While Singh and Ayres have clearly gained in proficiency and musicianship over the years, they’ve also lost a little bit of the edge to their inimitable vision, an iffy bargain that keeps Cornershop from fully standing out like it once did. Originally released in the UK last July, their latest, Judy Sucks a Lemon for Breakfast, is a solid effort like the Clinton foray and the bombastic classic rocker Handcream for a Generation before it, but it lacks the ingenuity that their mid-1990s work evoked. The group’s ’70s fixation is obvious from the get-go on “Who Fingered Rock’n’Roll?”, a swaggering Stones rave-up that’s heavy on attitude, but a little light in original inspiration. That the squiggle of sitar at the beginning gives way to Singh’s best attempt at a Roger Daltrey-like howl seems symbolic of Cornershop’s current trajectory, swapping their signature pop iconoclasm for an arena-scaled bluster.

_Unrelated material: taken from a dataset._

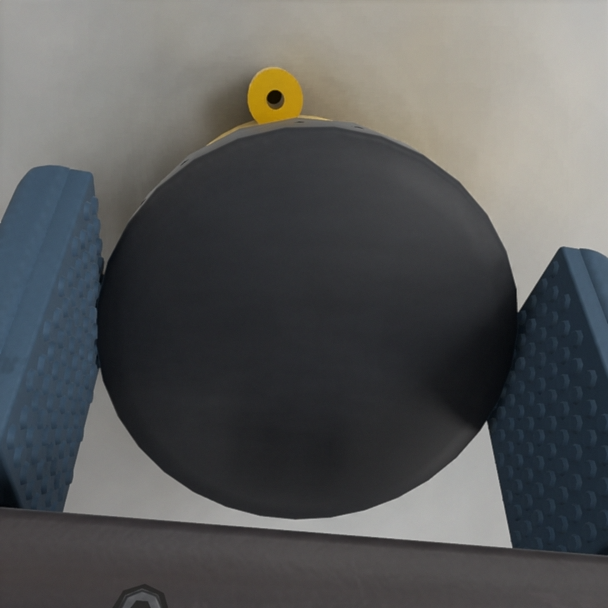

The identity crisis of Judy Sucks a Lemon for Breakfast has less to do with the schizophrenic thrills of Cornershop’s best-known work and more with a surprising lack of individuality. Much of the album goes retro in a puzzlingly rote and even deferential way. While it might make some sense for the by-the-book remake of Manfred Mann’s “The Mighty Quinn” to be so reverent, the exceedingly long coda “The Turned on Truth (The Truth Is Turned On)” is really yet another cover of “Sweet Jane”, just with R&B-styled vocals and the slightest bit of sitar embellishment. On these tracks, the band seems to only go through the motions in revisiting its trademark sound, with the Indian elements appearing more as expected accents rather than a driving force in the mix.

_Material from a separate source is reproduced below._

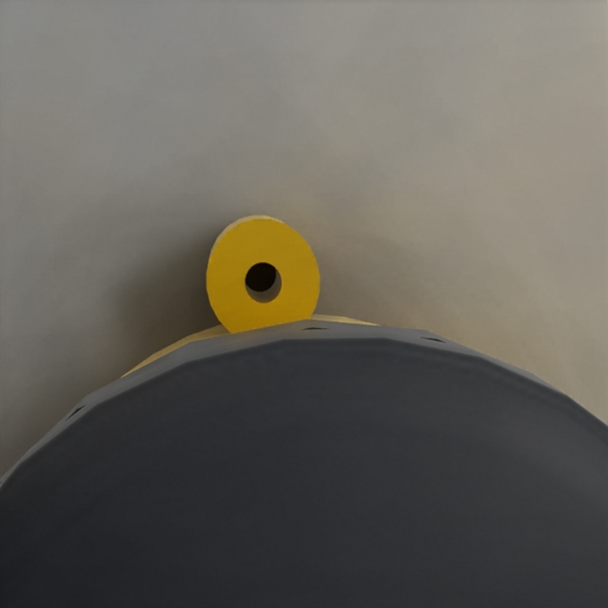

Indeed, what makes the album as a whole all the more frustrating are the brilliant moments that not only recall the band’s best songs, but might actually one-up them. “The Roll of Characteristics (Of History in the Making)” is an epic romp, a funkier take on the Indian indie of Woman’s Gotta Have It and a more ambitious version of the catchiest fare of 7th Time. It’s a prime example of a Cornershop specialty, with its vaguely protest-pop vocals (“War ain’t nothing but a technical plip-plop”) delivered through fun but heady aesthetics. Better yet is the hybridity of “Free Love”, mixing and matching Punjabi vocals, Indian classical elements, rock instrumentation, and some electronic adornments so that the music gets its revolutionary message across even if you can’t understand the lyrics. And while the reggae experiment of “Operation Push” isn’t fully convincing, at least Cornershop’s mischievous, wildly creative side re-emerges, making an admirable attempt to draw the connections between British colonial outposts from the subcontinent to the Caribbean not just in the lyrics, but also in musical idioms. In these cases, Cornershop finds the sweet spot between sounding global and not making exoticized caricatures of themselves, building on a formula they had once perfected and had seemingly lost.

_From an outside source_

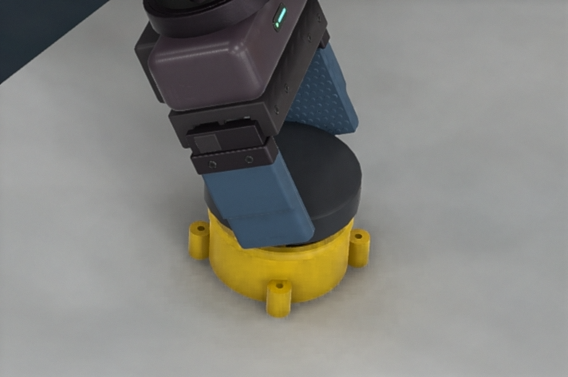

All in all, Judy Sucks a Lemon for Breakfast begs the question why Singh and Ayres are so fascinated in looking backwards to nostalgia rock when they’ve had their own trailblazing thing going all along. Then again, if there’s anything consistent to its long, often befuddling, but mostly rewarding career, it’s that Cornershop has never been hemmed in or bothered with expectations, for better and for worse.